The Client refers to both the actual human user of our site and the software they use to access the site, the browser. The Client connects to our Trusted Host receiving an HTML page, a public key with which to decrypt content and instructions on how and what content to then grab from the Untrusted Host(s) along with hashes of said content. After streaming the data for a large encrypted file to our client using Javascript we decrypt using the SubtleCrypto API, verify the file's hash, and display our unfeasibly large to self-host media content in all its glory to the user. Knowing that said content is as the webmaster intended it and that we are somewhat shielded from the surveillance state.

Skills Required

The skills required to achieve this are some basic systems administration to set up a trusted host along with the hardware at a trusted location. Web development skills are required along with some less common Javascript skills to stream, decrypt and transform files into functioning HTML elements such as images, video, and audio. Some minor cryptography skills are required in the implementation of encryption/decryption and the choice of algorithms. Overall the project is very feasible as none of these skills are particularly exotic and the breadth of the project is not large. A single developer could achieve it in a reasonable amount of time. It should be noted though that the project as described is extremely limited in ways we will talk about in the outcome. Making the project less limited could quickly skyrocket the requirements for both skills and effort involved.

Outcome

I believe that this kind of end-to-end encryption by default is the future of the web.
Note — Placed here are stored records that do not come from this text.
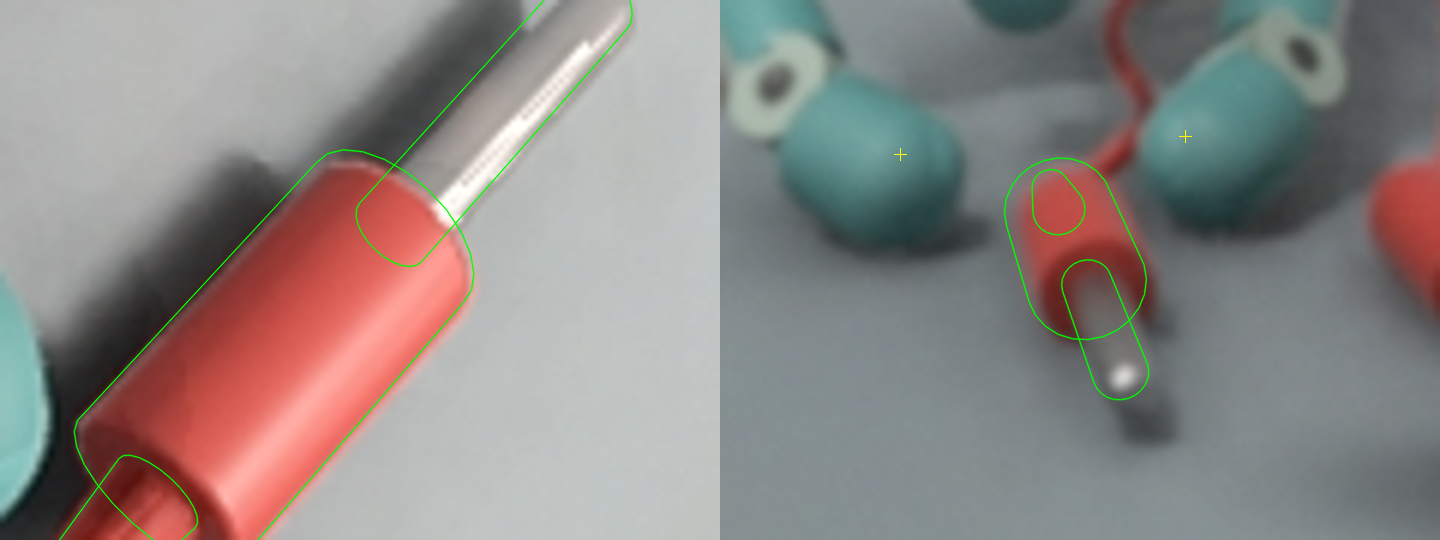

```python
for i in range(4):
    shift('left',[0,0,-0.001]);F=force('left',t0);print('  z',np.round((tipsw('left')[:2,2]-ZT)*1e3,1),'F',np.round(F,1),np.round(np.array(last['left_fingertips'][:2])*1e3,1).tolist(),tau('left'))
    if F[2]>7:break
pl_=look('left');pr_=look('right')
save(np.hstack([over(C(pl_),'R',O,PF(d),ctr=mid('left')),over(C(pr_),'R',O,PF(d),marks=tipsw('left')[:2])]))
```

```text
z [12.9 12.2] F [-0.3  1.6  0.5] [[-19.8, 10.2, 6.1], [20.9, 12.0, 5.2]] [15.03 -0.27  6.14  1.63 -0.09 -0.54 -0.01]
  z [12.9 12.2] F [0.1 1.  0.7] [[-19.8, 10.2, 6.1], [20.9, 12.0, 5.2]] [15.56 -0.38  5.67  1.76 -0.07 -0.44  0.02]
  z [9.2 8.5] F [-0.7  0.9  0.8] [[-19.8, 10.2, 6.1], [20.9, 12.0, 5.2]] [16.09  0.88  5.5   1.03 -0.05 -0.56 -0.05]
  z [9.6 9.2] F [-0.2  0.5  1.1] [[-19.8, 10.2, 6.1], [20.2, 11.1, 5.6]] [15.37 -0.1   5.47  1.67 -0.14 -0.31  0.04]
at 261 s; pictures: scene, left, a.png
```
It combats the passive surveillance state that we currently live in. That being said the project as I've described is extremely limited and doesn't have much applicability beyond sharing small files with a limited circle of friends. A small application like a music player is feasible but for larger files like video the lack of ability to stream and display files before they are complete kills it. We've solved part of the problem of secure file storage on Untrusted Host(s) but completely solving it would require a more complex client implementation. Its primary use as it stands would be limited to niche sites with a small base of trusted users.